As long as there is stagnant water where we go, we will drain the stagnant water after walking and let it dry, which is the example given in the above example. into '*', so that after the traversal is completed, he will become '*' and it will end, avoiding an infinite loop.

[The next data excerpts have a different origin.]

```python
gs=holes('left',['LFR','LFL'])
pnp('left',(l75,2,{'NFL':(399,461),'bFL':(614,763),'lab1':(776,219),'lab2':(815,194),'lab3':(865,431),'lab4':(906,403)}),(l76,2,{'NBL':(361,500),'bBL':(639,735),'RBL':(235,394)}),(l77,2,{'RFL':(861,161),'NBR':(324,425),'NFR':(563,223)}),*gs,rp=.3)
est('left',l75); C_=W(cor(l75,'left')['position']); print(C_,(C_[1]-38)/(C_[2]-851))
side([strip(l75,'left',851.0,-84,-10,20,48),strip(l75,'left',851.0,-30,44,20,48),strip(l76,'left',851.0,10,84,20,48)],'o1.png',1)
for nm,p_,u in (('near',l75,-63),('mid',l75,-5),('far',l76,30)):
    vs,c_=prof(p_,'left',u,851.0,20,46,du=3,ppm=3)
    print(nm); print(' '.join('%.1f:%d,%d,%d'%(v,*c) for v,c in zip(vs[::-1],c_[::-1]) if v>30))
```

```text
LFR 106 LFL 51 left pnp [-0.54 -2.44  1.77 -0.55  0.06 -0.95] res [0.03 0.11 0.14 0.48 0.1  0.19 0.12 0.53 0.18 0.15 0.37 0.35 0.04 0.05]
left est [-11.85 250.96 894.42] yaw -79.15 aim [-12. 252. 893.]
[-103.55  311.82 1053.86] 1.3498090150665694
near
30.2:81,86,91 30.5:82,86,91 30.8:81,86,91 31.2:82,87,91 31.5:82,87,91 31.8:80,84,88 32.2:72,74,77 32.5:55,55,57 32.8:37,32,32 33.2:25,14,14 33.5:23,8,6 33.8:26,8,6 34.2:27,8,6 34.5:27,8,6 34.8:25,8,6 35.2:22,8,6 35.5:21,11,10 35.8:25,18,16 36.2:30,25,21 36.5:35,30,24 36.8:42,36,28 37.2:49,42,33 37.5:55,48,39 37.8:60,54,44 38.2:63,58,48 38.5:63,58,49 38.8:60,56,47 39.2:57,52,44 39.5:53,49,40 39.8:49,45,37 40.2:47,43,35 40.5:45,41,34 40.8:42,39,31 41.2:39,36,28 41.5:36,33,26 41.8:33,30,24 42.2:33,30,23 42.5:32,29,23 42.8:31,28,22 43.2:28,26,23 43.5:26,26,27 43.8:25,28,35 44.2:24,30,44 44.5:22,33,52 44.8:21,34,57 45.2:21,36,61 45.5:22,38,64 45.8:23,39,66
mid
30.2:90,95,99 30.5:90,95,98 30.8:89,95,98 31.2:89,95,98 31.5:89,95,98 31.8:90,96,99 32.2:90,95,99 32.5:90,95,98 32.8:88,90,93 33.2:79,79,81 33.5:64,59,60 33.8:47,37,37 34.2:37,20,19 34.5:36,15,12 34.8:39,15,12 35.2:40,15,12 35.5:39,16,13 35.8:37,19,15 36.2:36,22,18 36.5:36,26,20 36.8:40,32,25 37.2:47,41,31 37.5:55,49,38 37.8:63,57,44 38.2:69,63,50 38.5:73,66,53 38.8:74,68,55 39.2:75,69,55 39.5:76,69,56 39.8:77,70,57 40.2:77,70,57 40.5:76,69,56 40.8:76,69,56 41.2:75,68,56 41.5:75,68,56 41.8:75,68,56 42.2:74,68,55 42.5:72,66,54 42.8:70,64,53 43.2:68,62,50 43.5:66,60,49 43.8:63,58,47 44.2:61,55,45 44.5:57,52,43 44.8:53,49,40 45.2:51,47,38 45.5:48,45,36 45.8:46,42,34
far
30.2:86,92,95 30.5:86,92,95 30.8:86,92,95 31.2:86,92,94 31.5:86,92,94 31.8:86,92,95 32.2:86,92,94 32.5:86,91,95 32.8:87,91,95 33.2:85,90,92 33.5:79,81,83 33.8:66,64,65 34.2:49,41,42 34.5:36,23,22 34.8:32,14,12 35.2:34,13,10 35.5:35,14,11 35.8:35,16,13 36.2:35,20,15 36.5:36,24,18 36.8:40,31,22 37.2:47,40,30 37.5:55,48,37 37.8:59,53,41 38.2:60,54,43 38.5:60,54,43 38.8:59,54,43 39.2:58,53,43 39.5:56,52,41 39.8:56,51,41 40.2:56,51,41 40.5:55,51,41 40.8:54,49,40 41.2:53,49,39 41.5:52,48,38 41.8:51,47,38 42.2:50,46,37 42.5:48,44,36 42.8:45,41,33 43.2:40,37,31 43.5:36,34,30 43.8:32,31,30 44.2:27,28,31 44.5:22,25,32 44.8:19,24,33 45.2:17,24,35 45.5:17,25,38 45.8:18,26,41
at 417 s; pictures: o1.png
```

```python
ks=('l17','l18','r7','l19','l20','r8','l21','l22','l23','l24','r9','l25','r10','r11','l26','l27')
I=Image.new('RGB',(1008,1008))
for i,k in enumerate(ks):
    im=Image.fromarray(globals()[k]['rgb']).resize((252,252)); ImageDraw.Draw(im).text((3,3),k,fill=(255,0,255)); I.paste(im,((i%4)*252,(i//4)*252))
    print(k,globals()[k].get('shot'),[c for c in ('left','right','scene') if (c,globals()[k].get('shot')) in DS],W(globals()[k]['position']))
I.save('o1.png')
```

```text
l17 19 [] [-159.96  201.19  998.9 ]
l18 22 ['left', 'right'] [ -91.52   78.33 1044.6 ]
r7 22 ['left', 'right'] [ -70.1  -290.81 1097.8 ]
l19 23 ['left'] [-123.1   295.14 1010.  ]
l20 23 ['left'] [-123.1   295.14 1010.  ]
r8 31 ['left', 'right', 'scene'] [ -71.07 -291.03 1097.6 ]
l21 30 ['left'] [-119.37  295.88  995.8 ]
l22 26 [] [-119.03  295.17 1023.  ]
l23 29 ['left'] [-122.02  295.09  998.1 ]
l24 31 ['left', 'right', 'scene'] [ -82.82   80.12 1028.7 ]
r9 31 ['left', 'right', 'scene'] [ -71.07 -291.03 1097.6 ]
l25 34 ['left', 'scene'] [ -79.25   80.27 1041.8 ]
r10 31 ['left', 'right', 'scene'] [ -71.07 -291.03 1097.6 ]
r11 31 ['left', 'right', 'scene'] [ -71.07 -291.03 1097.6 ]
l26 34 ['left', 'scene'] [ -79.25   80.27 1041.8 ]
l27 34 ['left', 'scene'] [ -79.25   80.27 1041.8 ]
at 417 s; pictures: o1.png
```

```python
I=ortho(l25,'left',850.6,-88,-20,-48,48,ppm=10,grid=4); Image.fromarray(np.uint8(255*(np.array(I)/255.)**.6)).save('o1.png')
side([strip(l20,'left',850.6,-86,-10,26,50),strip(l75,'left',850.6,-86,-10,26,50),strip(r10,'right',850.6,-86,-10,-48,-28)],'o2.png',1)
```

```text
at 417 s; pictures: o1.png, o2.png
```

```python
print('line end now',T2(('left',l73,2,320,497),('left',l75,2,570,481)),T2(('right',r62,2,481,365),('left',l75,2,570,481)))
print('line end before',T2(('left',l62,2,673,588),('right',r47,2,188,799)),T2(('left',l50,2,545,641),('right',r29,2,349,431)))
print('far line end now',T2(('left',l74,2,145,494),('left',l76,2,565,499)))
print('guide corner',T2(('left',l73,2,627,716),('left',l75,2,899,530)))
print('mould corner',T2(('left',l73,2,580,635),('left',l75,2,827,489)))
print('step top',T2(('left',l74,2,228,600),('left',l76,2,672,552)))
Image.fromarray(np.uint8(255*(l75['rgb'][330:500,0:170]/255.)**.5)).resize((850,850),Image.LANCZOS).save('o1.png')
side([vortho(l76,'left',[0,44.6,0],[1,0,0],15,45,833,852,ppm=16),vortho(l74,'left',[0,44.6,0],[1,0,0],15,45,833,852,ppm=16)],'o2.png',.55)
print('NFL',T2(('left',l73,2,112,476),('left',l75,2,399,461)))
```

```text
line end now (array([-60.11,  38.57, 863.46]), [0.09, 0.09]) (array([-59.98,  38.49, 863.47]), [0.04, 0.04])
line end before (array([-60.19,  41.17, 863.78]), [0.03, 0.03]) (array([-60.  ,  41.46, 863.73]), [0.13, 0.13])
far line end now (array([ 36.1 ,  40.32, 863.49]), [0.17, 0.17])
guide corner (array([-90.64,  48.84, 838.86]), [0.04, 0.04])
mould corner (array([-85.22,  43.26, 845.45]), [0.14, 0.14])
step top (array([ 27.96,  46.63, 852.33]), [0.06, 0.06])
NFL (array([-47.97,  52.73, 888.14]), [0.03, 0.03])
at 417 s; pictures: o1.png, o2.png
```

This question is very classic. This kind of thinking can be said to be tried and tested in deep search, so we can use this as a template for example questions, memorize it, and encounter similar questions, such as mazes, islands, etc., we can directly set the template.
Ado,
Grading over
#include<iostream>
#include<cstring>
using namespace std;
int cnts;
//n是行,m是列
int n, m;
void dfs(string* a, int i, int j)
{
//a[i][j] = '.';
//if (i > 0 && a[i - 1][j] == 'W')dfs(a, i - 1, j);//上方
//if (i <n-1&& a[i + 1][j] == 'W')dfs(a, i + 1, j);//下方
//if (j > 0 && a[i][j - 1] == 'W')dfs(a, i, j - 1);//左
//if (j < m - 1 && a[i][j + 1] == 'W')dfs(a, i, j + 1);//右
//.....
a[i][j] = '.';
for (int k = -1; k < 2; k++)//-1,0,1
{
for (int l = -1; l < 2; l++)//-1,0,1
{
if (k == 0 && l == 0)continue;
if (i + k >= 0 && i + k <= n - 1 && j + l >= 0 && j + 1 <= m - 1)
{
if (a[i + k][j + l] == 'W')
{
dfs(a, i + k, j + l);
}
}
}
}
}
int main()
{
cin >> n >> m;
string* a=new string[n];
for (int i = 0; i < n; i++)
{
cin >> a[i];
}
for (int i = 0; i < n; i++)
{
for (int j = 0; j < m; j++)
{
if (a[i][j] == 'W')
{
dfs(a,i,j);
cnts++;
}
}
}
cout << cnts << endl;
return 0;
}Let's go back to this topic again:
We use a double for loop to traverse this two-dimensional array. First, we find the 'W' of the first group and DFS traversal. When encountering 'W', we continue to go down until all the 'W' of the first group become '.', just return, then the first puddle is traversed, cnts is added by 1, and the for loop continues to find the position of the next set of 'W', as shown in 2 and 3 in the above figure. Repeat the operation of 1 until Traverse all 'W' to '.' so that the for loop ends. The number of cnts at this time is the number of puddles.
Here we think about a question, can we backtrack here? The answer is definitely no, because when we traverse and change it to '.' and then backtrack it becomes 'W', the back and forth cannot be counted at all, so the use of backtracking should be carried out according to each topic. Flexible judgment.